Examine some of the key characteristics of Local Government:

  • elected
  • multi-purpose
  • local decisions
  • subordinate to parliament
  • local tax system

Explain to the students the structure of local Government. Ask the students to find out how Local Government is set up in the area they live and/or go to school. Consider the services offered by the local council and discuss why they are important.

Discuss how the Trading Standards Service structure fits into local councils and how they help local consumers and traders.

  • Students will be able to recognise the difference between Central Government and Local Government
  • Students will be aware of the historical background to local councils and will understand how local government is set up in their geographical area
  • Students will also be aware of the wide range of services that are available to the public from local authorities
  • Students will understand the work of Trading Standards and how it fits into local government

Teachers Notes

Do I make all my own decisions?

Background Information

We all make decisions about our live everyday. It is important for students to realise that they actually make a lot of decisions for themselves.

Before coming to school today, a student may have already decided what they were going to wear or what they wanted to eat for breakfast, etc.

All of these are personal decisions that directly affect them, but it is important for them to understand that sometimes we cannot always make our own decisions.

Who makes the decisions on behalf of the Country?

Background Information

This Country has a set of rules which state how the Country should be governed, sets standards for personal behaviour and procedures for handling personal disputes.

All societies have to make these policy choices, confront problems, resolve conflicts, handle disagreements, decide who gets what and how. Someone has to make decisions in order that the Country can function properly and this is why politics and politicians are important.

The governance of a modern society is a huge task and at the heart of the British political process is the Government of the day (headed by the Prime Minister and the Cabinet).

The Government is itself responsible to Parliament, which is composed of representatives of the people elected by popular vote. This set up could collectively be described as 'Central Government'.

As Central Government is such a huge and complex business, most countries find it necessary to arrange for some services to be provided and decisions to be made locally and away from the centre.

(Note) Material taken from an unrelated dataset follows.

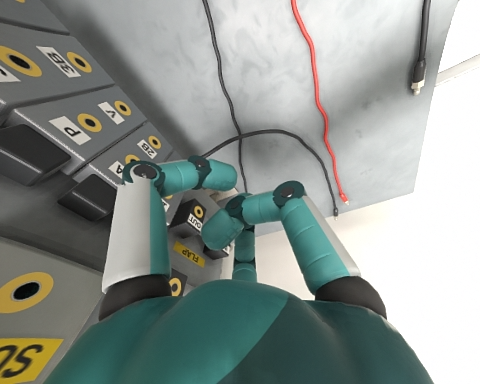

Local Government is usually taken to refer to the administration of public affairs in a specific local area, by elected members of a local council. Although subject to central government in many ways, local authorities possess a considerable amount of responsibility and discretionary power.

Investigation and Report Work

Ask the students to look at the way in which local government is set up in their own geographical area. How does this compare to other areas, eg, Counties, London Boroughs, etc?

How does local government support and deliver services and consult with users in order to improve its services?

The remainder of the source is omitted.